« Ça fait quatre ans qu’on souffre et nous n’avons toujours pas de réponse. Je reste persuadée qu’il s’agit d’une affaire d’État. Il faut que ceux qui savent parlent. La seule solution qui nous reste, c’est de faire appel à Sarkozy », lance Françoise Jolivet, plus que jamais persuadée de l’implication d’un sous-marin dans le naufrage du Bugaled-Breizh. Le dernier rapport écartant la thèse de la croche molle est un signe fort pour la sœur d’Yves Gloaguen, le patron du chalutier, décédé dans le naufrage survenu le 15 janvier 2004 au large du cap Lizard. « Ils veulent qu’on lâche, mais on ne lâchera pas ».
Le juge en Angleterre
C’est la piste du sous-marin que semble suivre le juge d’instruction. Il devait se rendre en Grande-Bretagne courant janvier. « Un déplacement reporté en février ou en mars », expliquait, hier, Christian Bergot. Pour l’avocat des familles des victimes, « il faut une intervention rapide et efficace des autorités françaises, au plus haut niveau, afin de demander aux Britanniques de collaborer à la recherche de la vérité ». Une lettre ouverte sera rédigée dans les prochains jours à l’intention du président de la République et du Premier ministre britannique. Les parties civiles attendent que la lumière soit notamment faite sur le « Thursday war », un exercice britannique organisé le jour du naufrage, parallèlement à celui de l’Otan. « Il faut que les Anglais collaborent, cette fois. Nous avons le sentiment qu’ils ne communiquent que les éléments qui les disculpent », souligne M e Kermarrec, l’avocat de l’armateur du Bugaled-Breizh.
Le treuil en question
Et si l’instruction semble désormais concentrer ses efforts sur la thèse du sous-marin, elle n’écarte pas définitivement d’autres pistes, à la demande de la procureure. Elle a souhaité que l’armateur du chalutier soit interrogé sur les travaux réalisés sur le treuil bâbord qui avait laissé filer 140 mètres de câble. « C’est vrai, le moteur du treuil a été changé la marée avant le naufrage, mais il a été remplacé par un moteur identique », indique Michel Douce. « De toute façon, la cause du naufrage n’est pas la croche », renchérit son avocat. Des parties civiles pas insensibles à l’annonce du départ de la procureure de Quimper pour Bayonne : « A chaque élément nouveau dans le sens de la croche avec un sous-marin, Mme Kayanakis est montée au filet pour allumer un contre-feu », regrette Christian Bergot. Un avocat d’abord satisfait de la poursuite de l’instruction à Quimper, confirmée cette semaine.

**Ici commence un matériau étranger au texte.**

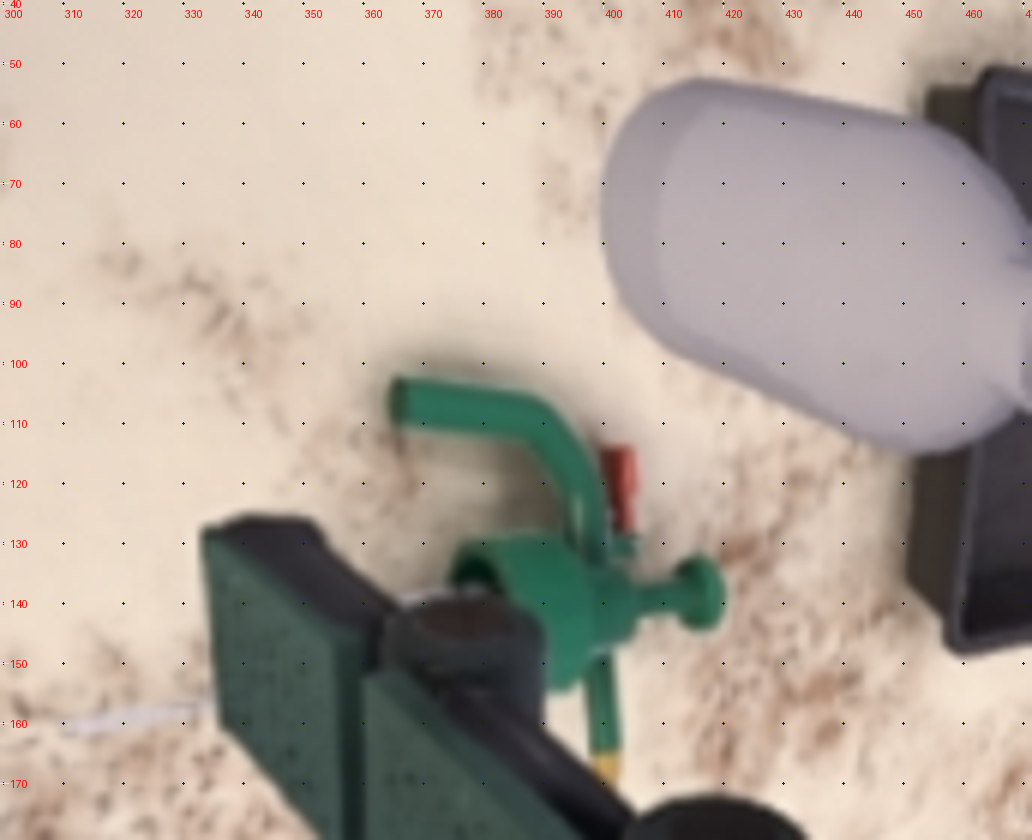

Écartée un temps, la thèse de la présence d’un autre bâtiment - témoin ou responsable - sur les lieux du naufrage est à nouveau d’actualité, selon M e Kermarrec, l’avocat de Michel Douce. « Le juge d’instruction pensait que le radeau crevé par le plongeur des Coast Guards était celui ramené par l’Hermine (NDLR : il portait une entaille de 10 cm dans le fond). Mais le plongeur a été une nouvelle fois interrogé et a bien confirmé que le radeau avait coulé après qu’il l’a entaillé dans le fond et le tube latéral ».